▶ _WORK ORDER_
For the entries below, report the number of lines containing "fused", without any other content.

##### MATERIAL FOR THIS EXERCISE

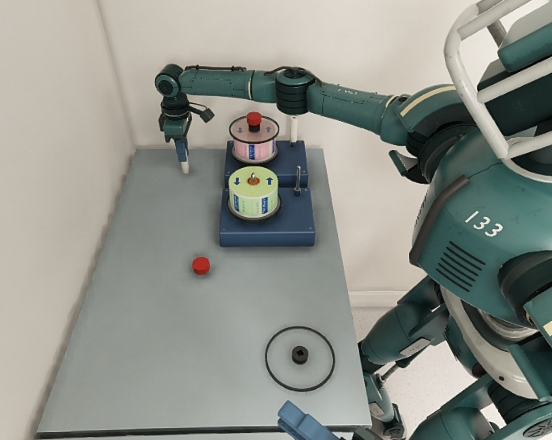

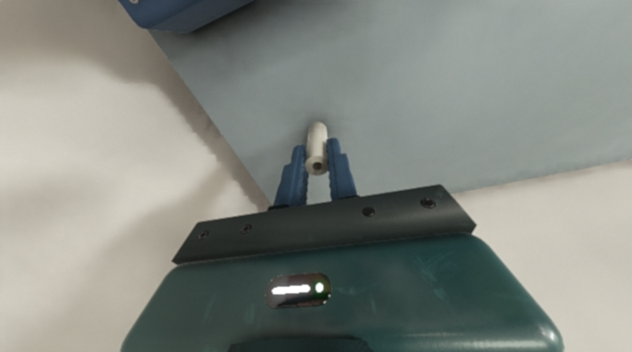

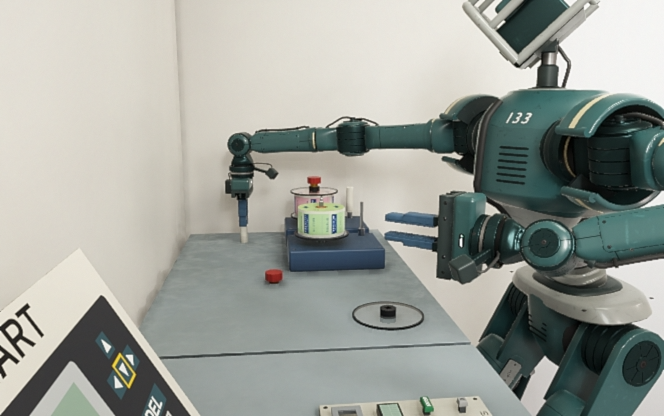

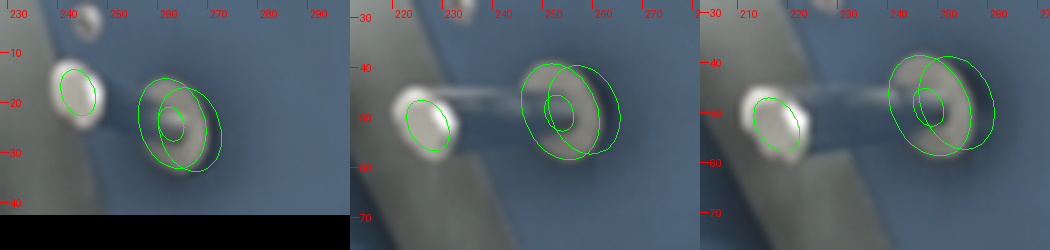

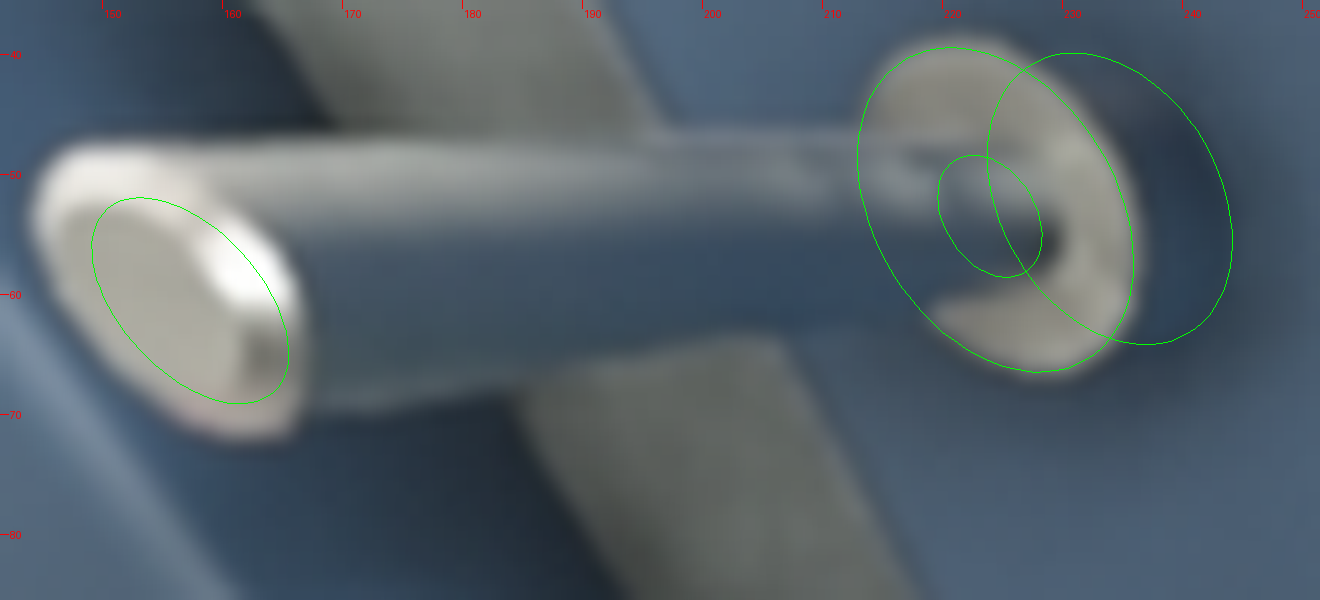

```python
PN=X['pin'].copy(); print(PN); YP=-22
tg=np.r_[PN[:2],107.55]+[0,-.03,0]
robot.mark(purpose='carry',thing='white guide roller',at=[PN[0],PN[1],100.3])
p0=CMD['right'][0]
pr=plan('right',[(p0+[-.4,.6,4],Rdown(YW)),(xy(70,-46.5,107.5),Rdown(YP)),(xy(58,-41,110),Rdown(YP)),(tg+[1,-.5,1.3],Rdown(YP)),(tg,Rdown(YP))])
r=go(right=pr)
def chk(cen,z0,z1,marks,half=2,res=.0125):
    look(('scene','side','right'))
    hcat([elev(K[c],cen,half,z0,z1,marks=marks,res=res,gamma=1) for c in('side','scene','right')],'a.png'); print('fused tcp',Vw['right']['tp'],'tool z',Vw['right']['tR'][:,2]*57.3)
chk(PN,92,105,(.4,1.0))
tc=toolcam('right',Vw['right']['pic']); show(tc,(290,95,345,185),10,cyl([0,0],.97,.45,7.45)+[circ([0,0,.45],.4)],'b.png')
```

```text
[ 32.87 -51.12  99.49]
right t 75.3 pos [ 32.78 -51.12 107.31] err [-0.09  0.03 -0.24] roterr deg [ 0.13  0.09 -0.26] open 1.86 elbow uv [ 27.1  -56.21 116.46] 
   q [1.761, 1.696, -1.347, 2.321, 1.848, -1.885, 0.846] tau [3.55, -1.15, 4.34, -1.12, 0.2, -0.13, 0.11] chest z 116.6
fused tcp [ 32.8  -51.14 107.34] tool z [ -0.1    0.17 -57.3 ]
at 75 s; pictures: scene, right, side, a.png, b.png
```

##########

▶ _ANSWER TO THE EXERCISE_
2